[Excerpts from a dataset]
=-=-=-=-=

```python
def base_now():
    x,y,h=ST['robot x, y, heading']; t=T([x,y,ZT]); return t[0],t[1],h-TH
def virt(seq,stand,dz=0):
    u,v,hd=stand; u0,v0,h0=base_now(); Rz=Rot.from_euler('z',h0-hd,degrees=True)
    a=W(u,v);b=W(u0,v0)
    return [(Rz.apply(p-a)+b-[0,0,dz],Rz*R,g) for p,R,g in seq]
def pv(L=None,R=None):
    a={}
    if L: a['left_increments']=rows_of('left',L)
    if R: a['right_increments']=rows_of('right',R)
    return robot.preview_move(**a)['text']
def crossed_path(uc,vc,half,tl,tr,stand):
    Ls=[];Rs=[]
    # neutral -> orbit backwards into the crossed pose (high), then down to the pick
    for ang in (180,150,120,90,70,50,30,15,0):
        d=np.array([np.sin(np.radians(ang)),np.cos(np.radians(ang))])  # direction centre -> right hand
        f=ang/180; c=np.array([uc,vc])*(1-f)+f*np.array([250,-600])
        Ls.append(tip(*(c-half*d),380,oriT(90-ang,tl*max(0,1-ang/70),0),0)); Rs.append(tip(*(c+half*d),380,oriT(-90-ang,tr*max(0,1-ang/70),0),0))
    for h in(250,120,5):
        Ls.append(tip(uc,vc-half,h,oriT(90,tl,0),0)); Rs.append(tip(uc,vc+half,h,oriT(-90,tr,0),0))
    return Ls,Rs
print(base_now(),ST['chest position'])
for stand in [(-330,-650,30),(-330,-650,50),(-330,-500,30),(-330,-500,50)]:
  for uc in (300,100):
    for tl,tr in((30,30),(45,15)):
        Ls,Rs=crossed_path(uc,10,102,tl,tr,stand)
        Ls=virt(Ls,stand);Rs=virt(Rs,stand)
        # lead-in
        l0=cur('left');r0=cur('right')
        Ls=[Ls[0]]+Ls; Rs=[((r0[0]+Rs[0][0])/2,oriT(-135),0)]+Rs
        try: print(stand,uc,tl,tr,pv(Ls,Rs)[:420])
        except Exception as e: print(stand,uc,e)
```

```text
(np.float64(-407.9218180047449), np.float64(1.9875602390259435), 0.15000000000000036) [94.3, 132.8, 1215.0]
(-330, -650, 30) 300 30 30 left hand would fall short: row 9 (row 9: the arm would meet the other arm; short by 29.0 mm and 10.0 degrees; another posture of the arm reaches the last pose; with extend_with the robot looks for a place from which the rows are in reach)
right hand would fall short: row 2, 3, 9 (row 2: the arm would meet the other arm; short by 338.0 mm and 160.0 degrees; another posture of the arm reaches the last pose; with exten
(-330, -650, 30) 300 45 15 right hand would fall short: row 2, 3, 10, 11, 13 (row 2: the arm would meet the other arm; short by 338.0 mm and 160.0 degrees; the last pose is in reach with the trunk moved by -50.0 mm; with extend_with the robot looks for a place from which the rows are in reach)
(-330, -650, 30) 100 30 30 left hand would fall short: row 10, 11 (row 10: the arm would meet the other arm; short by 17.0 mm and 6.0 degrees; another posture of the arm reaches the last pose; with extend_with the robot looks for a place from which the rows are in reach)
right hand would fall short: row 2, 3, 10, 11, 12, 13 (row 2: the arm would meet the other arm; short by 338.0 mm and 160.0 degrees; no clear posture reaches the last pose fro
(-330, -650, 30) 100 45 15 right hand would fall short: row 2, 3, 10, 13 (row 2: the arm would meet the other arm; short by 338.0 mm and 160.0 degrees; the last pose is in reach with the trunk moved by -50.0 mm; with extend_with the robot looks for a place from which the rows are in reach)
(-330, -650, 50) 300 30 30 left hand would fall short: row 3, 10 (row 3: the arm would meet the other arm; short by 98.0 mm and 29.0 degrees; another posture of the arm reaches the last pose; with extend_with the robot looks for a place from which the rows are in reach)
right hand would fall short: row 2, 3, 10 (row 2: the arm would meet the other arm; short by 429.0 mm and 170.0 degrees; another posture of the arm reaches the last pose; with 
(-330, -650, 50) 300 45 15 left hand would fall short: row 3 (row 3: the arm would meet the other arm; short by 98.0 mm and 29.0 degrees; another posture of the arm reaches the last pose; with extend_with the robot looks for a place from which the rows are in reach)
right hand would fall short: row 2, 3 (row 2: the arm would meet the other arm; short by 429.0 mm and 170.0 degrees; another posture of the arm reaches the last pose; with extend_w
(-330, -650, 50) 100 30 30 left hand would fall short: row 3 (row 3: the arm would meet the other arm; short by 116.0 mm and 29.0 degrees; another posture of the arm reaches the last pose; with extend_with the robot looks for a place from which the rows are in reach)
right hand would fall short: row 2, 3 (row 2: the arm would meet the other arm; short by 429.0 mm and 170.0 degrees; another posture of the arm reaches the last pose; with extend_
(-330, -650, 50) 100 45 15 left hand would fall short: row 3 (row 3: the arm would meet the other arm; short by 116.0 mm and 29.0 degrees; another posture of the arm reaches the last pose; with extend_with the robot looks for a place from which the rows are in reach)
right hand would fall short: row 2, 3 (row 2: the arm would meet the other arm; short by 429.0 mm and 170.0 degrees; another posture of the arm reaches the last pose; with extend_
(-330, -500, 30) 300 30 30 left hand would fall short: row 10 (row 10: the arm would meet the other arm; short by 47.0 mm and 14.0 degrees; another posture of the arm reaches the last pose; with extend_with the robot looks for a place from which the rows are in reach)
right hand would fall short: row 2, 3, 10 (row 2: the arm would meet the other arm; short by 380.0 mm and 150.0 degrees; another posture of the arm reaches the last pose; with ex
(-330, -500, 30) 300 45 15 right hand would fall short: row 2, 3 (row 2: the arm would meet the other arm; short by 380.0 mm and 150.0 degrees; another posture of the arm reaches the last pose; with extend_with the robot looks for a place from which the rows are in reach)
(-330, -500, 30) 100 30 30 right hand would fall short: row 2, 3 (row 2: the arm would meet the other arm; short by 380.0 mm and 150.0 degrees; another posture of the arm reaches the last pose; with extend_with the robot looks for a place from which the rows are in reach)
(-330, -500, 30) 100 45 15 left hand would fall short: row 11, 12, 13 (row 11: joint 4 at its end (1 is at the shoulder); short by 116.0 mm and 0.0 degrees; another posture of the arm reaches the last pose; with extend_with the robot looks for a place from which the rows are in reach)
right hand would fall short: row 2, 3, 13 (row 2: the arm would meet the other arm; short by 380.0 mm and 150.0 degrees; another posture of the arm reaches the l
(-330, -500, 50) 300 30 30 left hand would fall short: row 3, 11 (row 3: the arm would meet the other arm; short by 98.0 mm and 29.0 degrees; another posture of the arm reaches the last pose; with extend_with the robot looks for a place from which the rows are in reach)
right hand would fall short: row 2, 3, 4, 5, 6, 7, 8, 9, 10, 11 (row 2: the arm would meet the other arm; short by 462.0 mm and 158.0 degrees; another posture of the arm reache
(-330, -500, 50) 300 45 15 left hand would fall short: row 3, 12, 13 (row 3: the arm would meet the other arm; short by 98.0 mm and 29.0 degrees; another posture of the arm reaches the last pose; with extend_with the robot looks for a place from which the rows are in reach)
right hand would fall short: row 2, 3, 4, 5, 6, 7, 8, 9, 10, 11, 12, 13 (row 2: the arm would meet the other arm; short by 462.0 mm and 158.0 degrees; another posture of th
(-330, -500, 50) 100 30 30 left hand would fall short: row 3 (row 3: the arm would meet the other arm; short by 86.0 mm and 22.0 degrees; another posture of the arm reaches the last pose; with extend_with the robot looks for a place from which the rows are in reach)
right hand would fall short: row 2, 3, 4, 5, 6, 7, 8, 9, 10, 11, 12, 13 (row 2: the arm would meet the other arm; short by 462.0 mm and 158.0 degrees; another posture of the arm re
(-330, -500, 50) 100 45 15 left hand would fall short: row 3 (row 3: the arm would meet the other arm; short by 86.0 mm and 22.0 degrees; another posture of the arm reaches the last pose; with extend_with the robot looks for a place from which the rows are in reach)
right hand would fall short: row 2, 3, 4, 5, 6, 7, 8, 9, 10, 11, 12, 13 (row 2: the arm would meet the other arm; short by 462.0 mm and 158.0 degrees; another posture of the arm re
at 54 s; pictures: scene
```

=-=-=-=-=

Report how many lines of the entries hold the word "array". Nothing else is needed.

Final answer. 2